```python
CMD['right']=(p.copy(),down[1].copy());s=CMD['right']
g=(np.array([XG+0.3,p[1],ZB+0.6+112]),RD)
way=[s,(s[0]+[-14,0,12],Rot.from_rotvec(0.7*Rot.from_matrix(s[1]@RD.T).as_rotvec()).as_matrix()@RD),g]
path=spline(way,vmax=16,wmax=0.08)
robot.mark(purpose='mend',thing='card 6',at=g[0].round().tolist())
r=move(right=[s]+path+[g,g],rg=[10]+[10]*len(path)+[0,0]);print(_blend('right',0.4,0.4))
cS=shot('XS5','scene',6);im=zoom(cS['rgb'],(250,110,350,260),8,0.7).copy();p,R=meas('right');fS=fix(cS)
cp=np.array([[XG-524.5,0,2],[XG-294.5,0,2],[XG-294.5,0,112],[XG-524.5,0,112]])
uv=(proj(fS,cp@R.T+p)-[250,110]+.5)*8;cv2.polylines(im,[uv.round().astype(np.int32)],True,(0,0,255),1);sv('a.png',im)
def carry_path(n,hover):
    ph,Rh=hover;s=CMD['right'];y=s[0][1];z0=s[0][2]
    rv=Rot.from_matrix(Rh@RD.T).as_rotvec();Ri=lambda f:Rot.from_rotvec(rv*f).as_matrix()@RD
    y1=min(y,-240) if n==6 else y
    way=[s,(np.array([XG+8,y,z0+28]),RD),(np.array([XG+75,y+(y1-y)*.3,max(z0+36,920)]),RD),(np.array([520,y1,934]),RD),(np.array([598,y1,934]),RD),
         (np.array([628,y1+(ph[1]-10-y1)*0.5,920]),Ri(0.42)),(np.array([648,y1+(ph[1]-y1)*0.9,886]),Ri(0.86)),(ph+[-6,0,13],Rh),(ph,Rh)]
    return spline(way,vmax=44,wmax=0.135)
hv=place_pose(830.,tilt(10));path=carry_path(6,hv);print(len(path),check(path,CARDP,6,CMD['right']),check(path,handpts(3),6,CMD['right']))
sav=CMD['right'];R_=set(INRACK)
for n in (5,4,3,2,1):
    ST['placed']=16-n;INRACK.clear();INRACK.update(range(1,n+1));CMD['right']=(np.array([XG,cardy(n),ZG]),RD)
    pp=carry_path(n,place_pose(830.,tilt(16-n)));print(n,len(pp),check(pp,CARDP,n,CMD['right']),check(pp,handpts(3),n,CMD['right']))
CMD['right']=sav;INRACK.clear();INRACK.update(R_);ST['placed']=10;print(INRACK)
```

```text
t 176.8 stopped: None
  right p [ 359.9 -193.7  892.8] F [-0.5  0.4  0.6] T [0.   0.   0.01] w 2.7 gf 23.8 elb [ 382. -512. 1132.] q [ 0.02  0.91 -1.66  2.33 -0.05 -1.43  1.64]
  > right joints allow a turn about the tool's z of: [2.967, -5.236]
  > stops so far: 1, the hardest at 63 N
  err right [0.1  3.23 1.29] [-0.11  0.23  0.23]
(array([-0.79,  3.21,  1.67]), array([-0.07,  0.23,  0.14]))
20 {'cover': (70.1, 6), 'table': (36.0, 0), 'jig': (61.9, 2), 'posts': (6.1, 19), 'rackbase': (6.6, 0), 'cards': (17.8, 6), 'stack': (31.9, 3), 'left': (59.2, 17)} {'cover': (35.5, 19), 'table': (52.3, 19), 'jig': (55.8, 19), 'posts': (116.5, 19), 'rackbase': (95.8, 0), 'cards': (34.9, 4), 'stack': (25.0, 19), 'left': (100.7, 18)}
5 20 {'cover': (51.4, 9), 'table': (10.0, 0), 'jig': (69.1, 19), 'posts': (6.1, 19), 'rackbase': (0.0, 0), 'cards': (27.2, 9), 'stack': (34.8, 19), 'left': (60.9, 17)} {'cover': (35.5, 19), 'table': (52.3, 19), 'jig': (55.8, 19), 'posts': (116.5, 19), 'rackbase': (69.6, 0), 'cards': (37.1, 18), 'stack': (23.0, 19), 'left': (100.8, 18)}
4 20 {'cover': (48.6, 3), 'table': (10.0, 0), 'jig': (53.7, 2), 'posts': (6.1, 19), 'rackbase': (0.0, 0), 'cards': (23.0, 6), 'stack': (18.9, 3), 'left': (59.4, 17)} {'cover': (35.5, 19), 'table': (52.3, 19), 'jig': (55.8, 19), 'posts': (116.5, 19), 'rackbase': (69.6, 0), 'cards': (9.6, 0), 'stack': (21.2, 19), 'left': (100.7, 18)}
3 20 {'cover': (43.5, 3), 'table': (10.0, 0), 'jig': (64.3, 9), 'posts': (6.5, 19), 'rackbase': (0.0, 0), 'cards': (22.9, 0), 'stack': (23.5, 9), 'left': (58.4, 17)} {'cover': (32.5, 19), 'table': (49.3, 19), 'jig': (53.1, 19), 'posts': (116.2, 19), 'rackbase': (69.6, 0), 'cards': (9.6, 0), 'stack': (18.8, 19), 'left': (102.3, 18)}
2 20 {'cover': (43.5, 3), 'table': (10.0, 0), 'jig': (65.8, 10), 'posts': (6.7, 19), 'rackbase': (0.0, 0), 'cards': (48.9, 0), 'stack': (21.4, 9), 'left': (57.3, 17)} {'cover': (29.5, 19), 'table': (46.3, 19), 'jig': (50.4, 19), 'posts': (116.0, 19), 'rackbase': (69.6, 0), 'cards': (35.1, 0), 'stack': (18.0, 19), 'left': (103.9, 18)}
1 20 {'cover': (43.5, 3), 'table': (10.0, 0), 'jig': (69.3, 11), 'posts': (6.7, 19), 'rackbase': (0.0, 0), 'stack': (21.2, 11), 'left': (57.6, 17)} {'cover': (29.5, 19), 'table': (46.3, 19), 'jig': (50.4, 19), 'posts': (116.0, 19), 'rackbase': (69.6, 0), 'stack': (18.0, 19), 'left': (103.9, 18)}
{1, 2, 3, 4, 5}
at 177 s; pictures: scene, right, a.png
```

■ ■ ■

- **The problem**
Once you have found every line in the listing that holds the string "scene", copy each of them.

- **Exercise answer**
cS=shot('XS5','scene',6);im=zoom(cS['rgb'],(250,110,350,260),8,0.7).copy();p,R=meas('right');fS=fix(cS)
at 177 s; pictures: scene, right, a.png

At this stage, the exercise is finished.